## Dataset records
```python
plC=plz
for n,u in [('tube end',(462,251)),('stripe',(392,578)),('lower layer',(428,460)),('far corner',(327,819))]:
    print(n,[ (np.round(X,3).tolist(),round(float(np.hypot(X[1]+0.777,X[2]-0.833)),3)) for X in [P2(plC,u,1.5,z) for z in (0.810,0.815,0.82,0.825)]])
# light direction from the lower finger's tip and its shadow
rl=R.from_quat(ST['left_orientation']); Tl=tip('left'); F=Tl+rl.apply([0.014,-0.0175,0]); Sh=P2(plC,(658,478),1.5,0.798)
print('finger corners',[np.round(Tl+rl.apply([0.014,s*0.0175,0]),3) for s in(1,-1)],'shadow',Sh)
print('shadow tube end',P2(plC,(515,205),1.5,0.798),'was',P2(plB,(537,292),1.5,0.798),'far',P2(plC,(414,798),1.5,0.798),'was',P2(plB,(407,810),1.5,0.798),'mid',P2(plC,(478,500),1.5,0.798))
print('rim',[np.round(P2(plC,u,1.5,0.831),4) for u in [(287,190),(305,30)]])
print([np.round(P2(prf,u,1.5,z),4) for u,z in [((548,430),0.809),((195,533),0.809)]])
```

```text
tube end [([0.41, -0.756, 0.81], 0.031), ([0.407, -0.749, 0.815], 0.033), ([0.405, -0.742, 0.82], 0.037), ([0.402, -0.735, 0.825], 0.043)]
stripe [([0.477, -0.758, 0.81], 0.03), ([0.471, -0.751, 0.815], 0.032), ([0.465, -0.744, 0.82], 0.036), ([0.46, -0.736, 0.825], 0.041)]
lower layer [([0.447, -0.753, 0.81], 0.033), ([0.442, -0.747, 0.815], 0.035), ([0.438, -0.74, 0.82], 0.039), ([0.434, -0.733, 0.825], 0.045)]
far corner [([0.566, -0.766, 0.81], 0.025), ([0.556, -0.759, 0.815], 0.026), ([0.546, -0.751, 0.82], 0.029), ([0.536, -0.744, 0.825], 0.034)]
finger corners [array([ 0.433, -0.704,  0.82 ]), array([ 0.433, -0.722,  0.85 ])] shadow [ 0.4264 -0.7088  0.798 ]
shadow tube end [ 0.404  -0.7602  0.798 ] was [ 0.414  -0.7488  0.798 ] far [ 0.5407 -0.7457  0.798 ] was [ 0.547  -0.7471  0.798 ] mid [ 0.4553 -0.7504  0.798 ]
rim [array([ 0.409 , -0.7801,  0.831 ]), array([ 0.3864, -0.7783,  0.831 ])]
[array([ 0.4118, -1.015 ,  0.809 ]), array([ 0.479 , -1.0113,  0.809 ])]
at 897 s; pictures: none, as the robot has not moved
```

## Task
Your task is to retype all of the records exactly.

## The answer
```python
plC=plz
for n,u in [('tube end',(462,251)),('stripe',(392,578)),('lower layer',(428,460)),('far corner',(327,819))]:
    print(n,[ (np.round(X,3).tolist(),round(float(np.hypot(X[1]+0.777,X[2]-0.833)),3)) for X in [P2(plC,u,1.5,z) for z in (0.810,0.815,0.82,0.825)]])
# light direction from the lower finger's tip and its shadow
rl=R.from_quat(ST['left_orientation']); Tl=tip('left'); F=Tl+rl.apply([0.014,-0.0175,0]); Sh=P2(plC,(658,478),1.5,0.798)
print('finger corners',[np.round(Tl+rl.apply([0.014,s*0.0175,0]),3) for s in(1,-1)],'shadow',Sh)
print('shadow tube end',P2(plC,(515,205),1.5,0.798),'was',P2(plB,(537,292),1.5,0.798),'far',P2(plC,(414,798),1.5,0.798),'was',P2(plB,(407,810),1.5,0.798),'mid',P2(plC,(478,500),1.5,0.798))
print('rim',[np.round(P2(plC,u,1.5,0.831),4) for u in [(287,190),(305,30)]])
print([np.round(P2(prf,u,1.5,z),4) for u,z in [((548,430),0.809),((195,533),0.809)]])
```

```text
tube end [([0.41, -0.756, 0.81], 0.031), ([0.407, -0.749, 0.815], 0.033), ([0.405, -0.742, 0.82], 0.037), ([0.402, -0.735, 0.825], 0.043)]
stripe [([0.477, -0.758, 0.81], 0.03), ([0.471, -0.751, 0.815], 0.032), ([0.465, -0.744, 0.82], 0.036), ([0.46, -0.736, 0.825], 0.041)]
lower layer [([0.447, -0.753, 0.81], 0.033), ([0.442, -0.747, 0.815], 0.035), ([0.438, -0.74, 0.82], 0.039), ([0.434, -0.733, 0.825], 0.045)]
far corner [([0.566, -0.766, 0.81], 0.025), ([0.556, -0.759, 0.815], 0.026), ([0.546, -0.751, 0.82], 0.029), ([0.536, -0.744, 0.825], 0.034)]
finger corners [array([ 0.433, -0.704,  0.82 ]), array([ 0.433, -0.722,  0.85 ])] shadow [ 0.4264 -0.7088  0.798 ]
shadow tube end [ 0.404  -0.7602  0.798 ] was [ 0.414  -0.7488  0.798 ] far [ 0.5407 -0.7457  0.798 ] was [ 0.547  -0.7471  0.798 ] mid [ 0.4553 -0.7504  0.798 ]
rim [array([ 0.409 , -0.7801,  0.831 ]), array([ 0.3864, -0.7783,  0.831 ])]
[array([ 0.4118, -1.015 ,  0.809 ]), array([ 0.479 , -1.0113,  0.809 ])]
at 897 s; pictures: none, as the robot has not moved
```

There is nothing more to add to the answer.